La guardia cerrada y la vista al frente


No todo el mundo entiende cuando dices que entrenas con un grupo de personas que se vendan las manos, se ponen guantes y boxean. Te preguntan casi asustados que si te pegas con otros, que si no da miedo, que tenga cuidado y todas esas afirmaciones hijas de la ignorancia, el más puro no saber.
No es fácil que comprendan que cada golpe encajado es fruto únicamente de una guardia baja, es el camino para mejorar. No se trata de golpear más fuerte que nadie, sino de golpear una vez más. No es ser más valiente que tu oponente, sino aguantar tu miedo un segundo más que él. El fin único es ser mejor que uno mismo, romper los límites propios. Crecer más fuerte.

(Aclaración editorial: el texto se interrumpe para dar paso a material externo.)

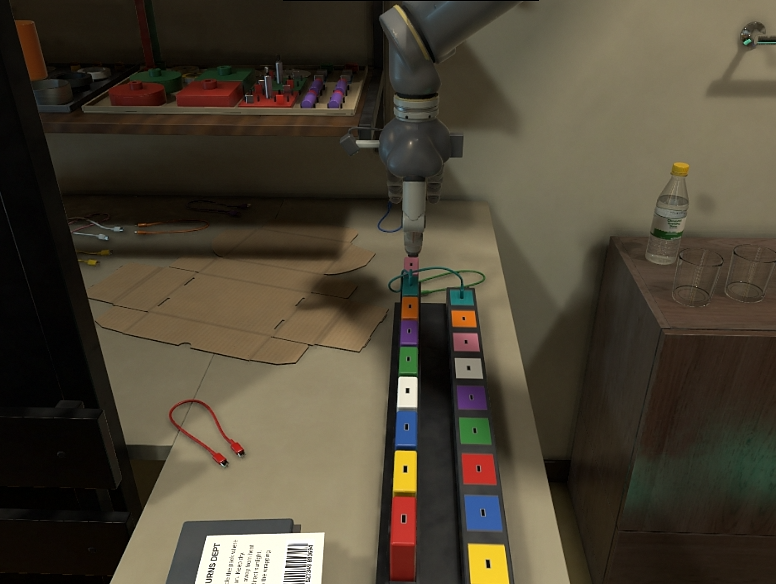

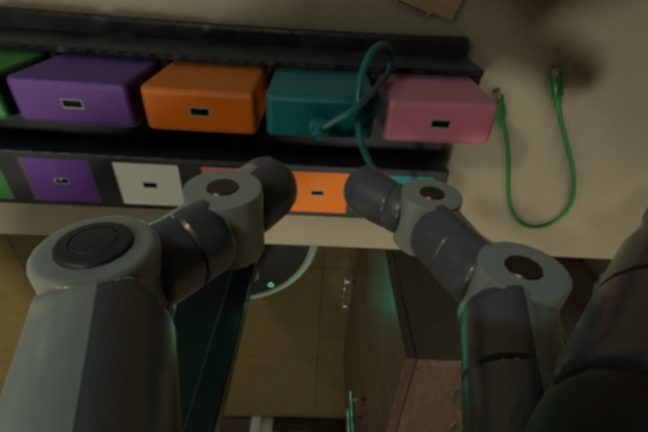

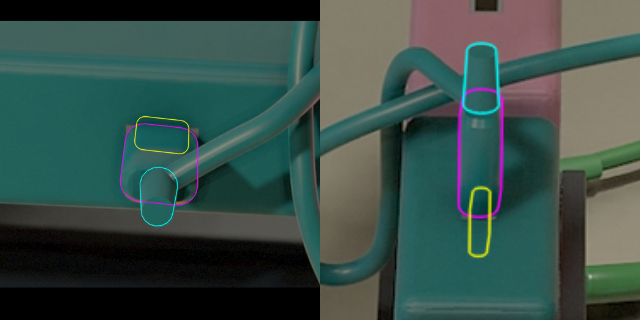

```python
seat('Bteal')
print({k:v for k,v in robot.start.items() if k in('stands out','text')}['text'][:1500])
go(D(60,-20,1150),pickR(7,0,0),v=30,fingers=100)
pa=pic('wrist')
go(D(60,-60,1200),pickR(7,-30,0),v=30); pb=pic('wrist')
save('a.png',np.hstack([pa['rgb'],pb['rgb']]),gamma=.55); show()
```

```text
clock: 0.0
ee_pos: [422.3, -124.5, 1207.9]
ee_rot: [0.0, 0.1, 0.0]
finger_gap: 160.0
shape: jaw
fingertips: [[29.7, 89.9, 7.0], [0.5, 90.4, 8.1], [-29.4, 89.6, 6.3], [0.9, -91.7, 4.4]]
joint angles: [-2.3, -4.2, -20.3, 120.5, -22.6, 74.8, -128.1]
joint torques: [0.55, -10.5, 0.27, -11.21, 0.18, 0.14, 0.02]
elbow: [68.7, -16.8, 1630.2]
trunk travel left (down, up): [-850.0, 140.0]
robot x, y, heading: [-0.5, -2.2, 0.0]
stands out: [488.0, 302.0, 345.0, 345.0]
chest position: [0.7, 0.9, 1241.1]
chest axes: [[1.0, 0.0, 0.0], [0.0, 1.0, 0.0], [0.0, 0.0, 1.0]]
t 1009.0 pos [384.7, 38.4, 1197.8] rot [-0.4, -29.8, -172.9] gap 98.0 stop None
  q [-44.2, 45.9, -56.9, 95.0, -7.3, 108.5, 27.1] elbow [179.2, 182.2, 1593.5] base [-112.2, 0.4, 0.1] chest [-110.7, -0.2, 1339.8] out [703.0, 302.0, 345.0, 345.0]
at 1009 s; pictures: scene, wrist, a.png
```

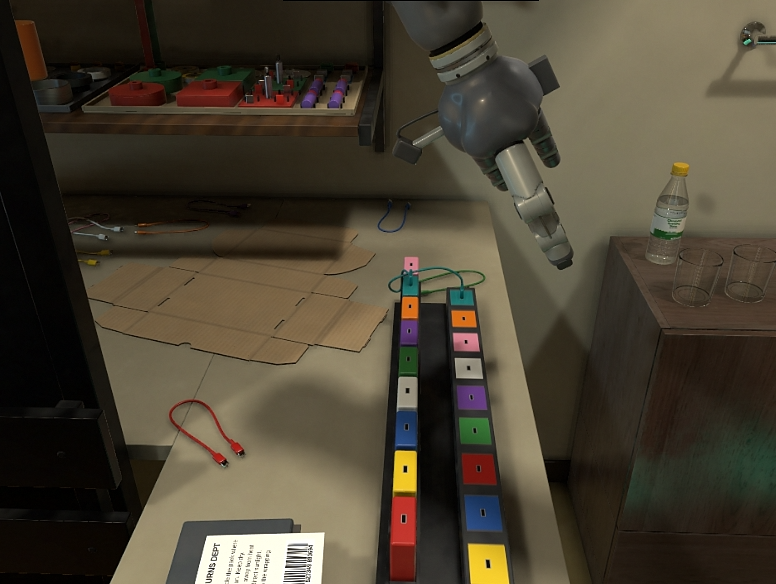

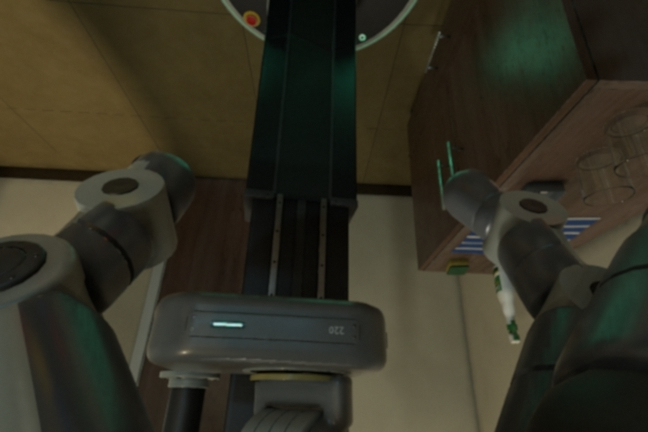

El combate es fiel reflejo de la vida en sí misma. Un caballero lo es desde el primer campanazo, y el insensato no tiene lugar en una disciplina que impone equilibrio y saber estar. Es difícil explicar que el abrazo entre dos hombres que acaban de cruzar guantes es sincero y agradecido.
Gracias, David y Sergio, por enseñarme el camino. Gracias, Paco, por la integridad y la dedicación antes, durante y después de sonar la campana. Gracias a todos los hombres y mujeres del O2, por hacerme un sitio entre vosotros.